Abstract:
Traditional consumer protection law employs various disclosure requirements to respond to market imperfections that result when consumers are misinformed or unsophisticated. This regulation assumes that consumers can rationally act on the information that disclosure seeks to produce. Experimental results in psychology and behavioral economics question this rationality premise. The numerous reasoning defects consumers exhibit in these experiments would vitiate disclosure solutions if those defects also presented in markets. To assume that consumers behave as badly in markets as they do in the lab implies new regulatory responses. This Article sets out the novel and difficult challenges that such ‘regulating for rationality’ – intervening to cure or to overcome cognitive error – poses for regulators. Much of the challenge exists because the contracting choices of rational and irrational consumers often are observationally equivalent: both consumer types prefer the same contracts. Hence, the regulator seldom can infer from contract terms themselves that reasoning errors produced those terms. Rather, the regulator needs a theory of cognitive function that would permit him to predict when actual consumers would make the mistakes that laboratory subjects make: that is, to know which fraction of observed contracts are the product of bias rather than rational choice. The difficulties exist because the psychologists lack such a theory. Hence, cognitive-based regulatory interventions often are poorly grounded. A particular concern is that consumers suffer from numerous biases, and not every consumer suffers from the same ones.
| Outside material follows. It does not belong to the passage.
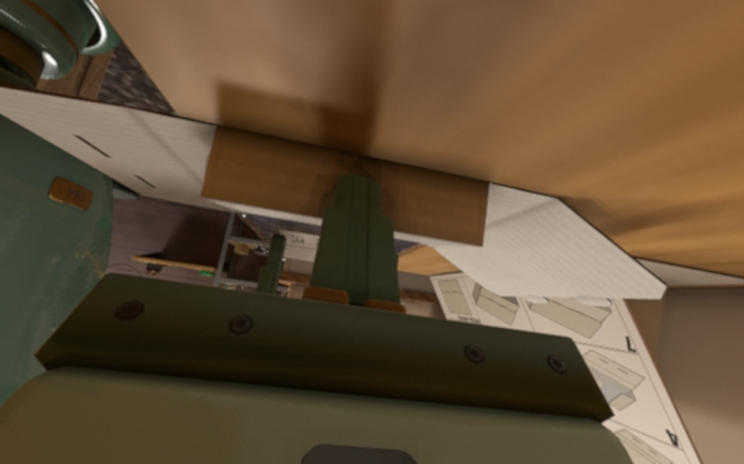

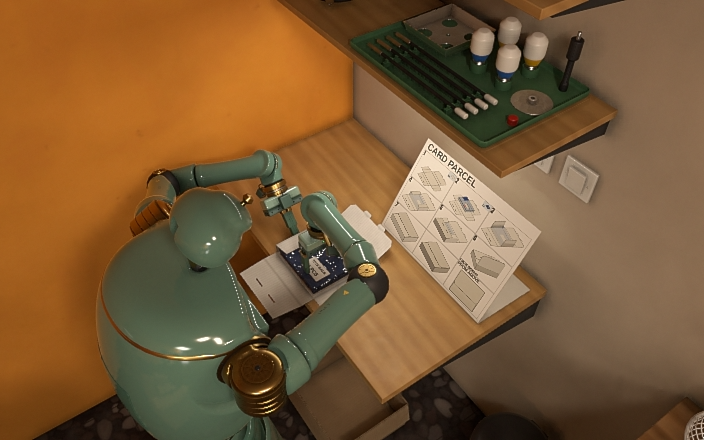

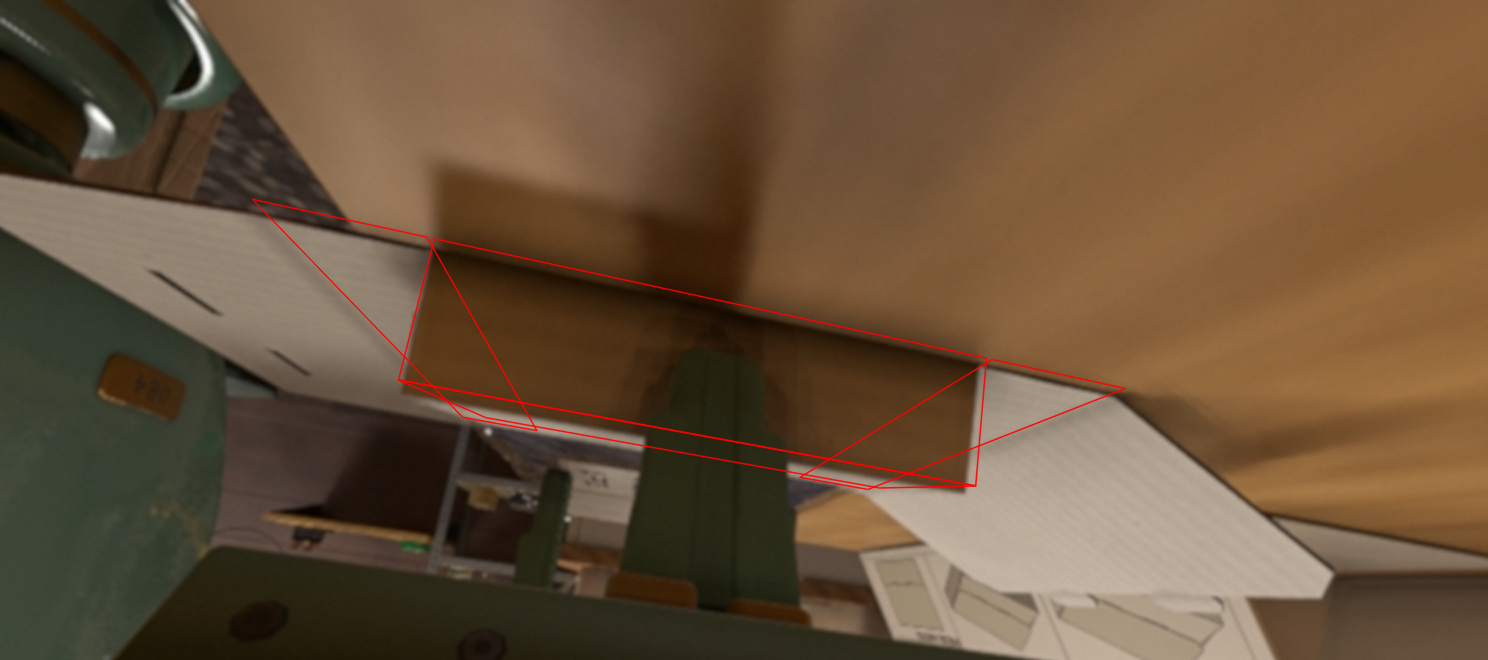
Current theory cannot tell how these biases interact within the person and how markets aggregate differing biased consumer preferences. The Article then makes three further claims. First, regulating for rationality should be more evidence-based than regulating for traditional market imperfections: in the absence of a theory, the regulator needs to see what actual people do. Second, when the facts are unobtainable or ambiguous, regulators should assume that bias did not affect the consumer’s contracting choice because the assumption is autonomy preserving, administrable, and coherent. Third, disclosure regulation can ameliorate some reasoning errors. Hence, abandoning disclosure strategies in favor of substantive regulation sometimes would be premature.
Alan Schwartz, Regulating for Rationality. 67 Stanford Law Review 1373, June 2015.